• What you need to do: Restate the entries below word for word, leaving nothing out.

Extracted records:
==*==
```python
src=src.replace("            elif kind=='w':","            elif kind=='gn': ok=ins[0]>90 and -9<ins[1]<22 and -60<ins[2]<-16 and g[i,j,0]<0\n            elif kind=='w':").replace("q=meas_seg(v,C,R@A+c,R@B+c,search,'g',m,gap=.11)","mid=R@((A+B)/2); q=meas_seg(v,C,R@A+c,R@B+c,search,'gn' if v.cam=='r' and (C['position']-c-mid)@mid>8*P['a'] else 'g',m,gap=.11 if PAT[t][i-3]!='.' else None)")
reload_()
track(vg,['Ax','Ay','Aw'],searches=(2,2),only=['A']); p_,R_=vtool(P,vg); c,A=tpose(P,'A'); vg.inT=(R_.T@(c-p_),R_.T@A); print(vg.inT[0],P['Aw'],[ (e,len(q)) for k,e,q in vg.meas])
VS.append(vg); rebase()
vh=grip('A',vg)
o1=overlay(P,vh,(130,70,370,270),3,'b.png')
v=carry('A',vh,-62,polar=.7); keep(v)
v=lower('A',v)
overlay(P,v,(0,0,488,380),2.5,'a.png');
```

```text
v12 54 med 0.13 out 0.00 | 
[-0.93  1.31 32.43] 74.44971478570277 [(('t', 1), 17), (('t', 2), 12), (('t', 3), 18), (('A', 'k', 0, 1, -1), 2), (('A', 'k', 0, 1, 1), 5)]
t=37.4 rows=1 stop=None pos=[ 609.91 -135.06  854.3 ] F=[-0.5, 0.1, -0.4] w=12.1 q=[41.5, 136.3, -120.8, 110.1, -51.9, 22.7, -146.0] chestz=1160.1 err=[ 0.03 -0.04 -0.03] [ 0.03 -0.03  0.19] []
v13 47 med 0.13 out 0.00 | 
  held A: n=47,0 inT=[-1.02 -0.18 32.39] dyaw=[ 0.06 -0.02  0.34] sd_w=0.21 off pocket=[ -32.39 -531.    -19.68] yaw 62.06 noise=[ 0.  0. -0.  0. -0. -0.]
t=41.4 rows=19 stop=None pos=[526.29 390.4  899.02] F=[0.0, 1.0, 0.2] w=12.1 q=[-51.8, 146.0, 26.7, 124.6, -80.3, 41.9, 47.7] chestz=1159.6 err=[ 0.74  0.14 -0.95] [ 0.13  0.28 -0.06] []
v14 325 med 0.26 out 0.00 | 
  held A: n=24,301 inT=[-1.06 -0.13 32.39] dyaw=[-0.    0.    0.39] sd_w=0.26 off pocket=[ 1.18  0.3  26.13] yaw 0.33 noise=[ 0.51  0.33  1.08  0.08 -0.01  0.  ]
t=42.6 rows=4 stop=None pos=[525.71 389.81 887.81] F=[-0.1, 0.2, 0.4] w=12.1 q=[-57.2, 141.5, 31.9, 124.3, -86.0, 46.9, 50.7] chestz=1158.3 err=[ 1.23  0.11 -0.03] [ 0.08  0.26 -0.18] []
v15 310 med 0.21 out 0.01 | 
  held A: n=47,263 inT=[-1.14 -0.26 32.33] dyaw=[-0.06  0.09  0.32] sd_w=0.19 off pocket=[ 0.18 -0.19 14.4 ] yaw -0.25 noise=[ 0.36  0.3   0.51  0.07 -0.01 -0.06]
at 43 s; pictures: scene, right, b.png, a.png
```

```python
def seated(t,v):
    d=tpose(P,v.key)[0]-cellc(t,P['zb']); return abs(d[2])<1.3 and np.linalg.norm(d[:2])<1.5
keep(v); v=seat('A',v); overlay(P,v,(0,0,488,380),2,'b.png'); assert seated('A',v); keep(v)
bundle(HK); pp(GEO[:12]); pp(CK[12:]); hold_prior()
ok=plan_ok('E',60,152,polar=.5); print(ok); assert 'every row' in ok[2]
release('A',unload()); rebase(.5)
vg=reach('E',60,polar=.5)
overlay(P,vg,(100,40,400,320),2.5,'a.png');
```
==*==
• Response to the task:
```python
src=src.replace("            elif kind=='w':","            elif kind=='gn': ok=ins[0]>90 and -9<ins[1]<22 and -60<ins[2]<-16 and g[i,j,0]<0\n            elif kind=='w':").replace("q=meas_seg(v,C,R@A+c,R@B+c,search,'g',m,gap=.11)","mid=R@((A+B)/2); q=meas_seg(v,C,R@A+c,R@B+c,search,'gn' if v.cam=='r' and (C['position']-c-mid)@mid>8*P['a'] else 'g',m,gap=.11 if PAT[t][i-3]!='.' else None)")
reload_()
track(vg,['Ax','Ay','Aw'],searches=(2,2),only=['A']); p_,R_=vtool(P,vg); c,A=tpose(P,'A'); vg.inT=(R_.T@(c-p_),R_.T@A); print(vg.inT[0],P['Aw'],[ (e,len(q)) for k,e,q in vg.meas])
VS.append(vg); rebase()
vh=grip('A',vg)
o1=overlay(P,vh,(130,70,370,270),3,'b.png')
v=carry('A',vh,-62,polar=.7); keep(v)
v=lower('A',v)
overlay(P,v,(0,0,488,380),2.5,'a.png');
```

```text
v12 54 med 0.13 out 0.00 | 
[-0.93  1.31 32.43] 74.44971478570277 [(('t', 1), 17), (('t', 2), 12), (('t', 3), 18), (('A', 'k', 0, 1, -1), 2), (('A', 'k', 0, 1, 1), 5)]
t=37.4 rows=1 stop=None pos=[ 609.91 -135.06  854.3 ] F=[-0.5, 0.1, -0.4] w=12.1 q=[41.5, 136.3, -120.8, 110.1, -51.9, 22.7, -146.0] chestz=1160.1 err=[ 0.03 -0.04 -0.03] [ 0.03 -0.03  0.19] []
v13 47 med 0.13 out 0.00 | 
  held A: n=47,0 inT=[-1.02 -0.18 32.39] dyaw=[ 0.06 -0.02  0.34] sd_w=0.21 off pocket=[ -32.39 -531.    -19.68] yaw 62.06 noise=[ 0.  0. -0.  0. -0. -0.]
t=41.4 rows=19 stop=None pos=[526.29 390.4  899.02] F=[0.0, 1.0, 0.2] w=12.1 q=[-51.8, 146.0, 26.7, 124.6, -80.3, 41.9, 47.7] chestz=1159.6 err=[ 0.74  0.14 -0.95] [ 0.13  0.28 -0.06] []
v14 325 med 0.26 out 0.00 | 
  held A: n=24,301 inT=[-1.06 -0.13 32.39] dyaw=[-0.    0.    0.39] sd_w=0.26 off pocket=[ 1.18  0.3  26.13] yaw 0.33 noise=[ 0.51  0.33  1.08  0.08 -0.01  0.  ]
t=42.6 rows=4 stop=None pos=[525.71 389.81 887.81] F=[-0.1, 0.2, 0.4] w=12.1 q=[-57.2, 141.5, 31.9, 124.3, -86.0, 46.9, 50.7] chestz=1158.3 err=[ 1.23  0.11 -0.03] [ 0.08  0.26 -0.18] []
v15 310 med 0.21 out 0.01 | 
  held A: n=47,263 inT=[-1.14 -0.26 32.33] dyaw=[-0.06  0.09  0.32] sd_w=0.19 off pocket=[ 0.18 -0.19 14.4 ] yaw -0.25 noise=[ 0.36  0.3   0.51  0.07 -0.01 -0.06]
at 43 s; pictures: scene, right, b.png, a.png
```

```python
def seated(t,v):
    d=tpose(P,v.key)[0]-cellc(t,P['zb']); return abs(d[2])<1.3 and np.linalg.norm(d[:2])<1.5
keep(v); v=seat('A',v); overlay(P,v,(0,0,488,380),2,'b.png'); assert seated('A',v); keep(v)
bundle(HK); pp(GEO[:12]); pp(CK[12:]); hold_prior()
ok=plan_ok('E',60,152,polar=.5); print(ok); assert 'every row' in ok[2]
release('A',unload()); rebase(.5)
vg=reach('E',60,polar=.5)
overlay(P,vg,(100,40,400,320),2.5,'a.png');
```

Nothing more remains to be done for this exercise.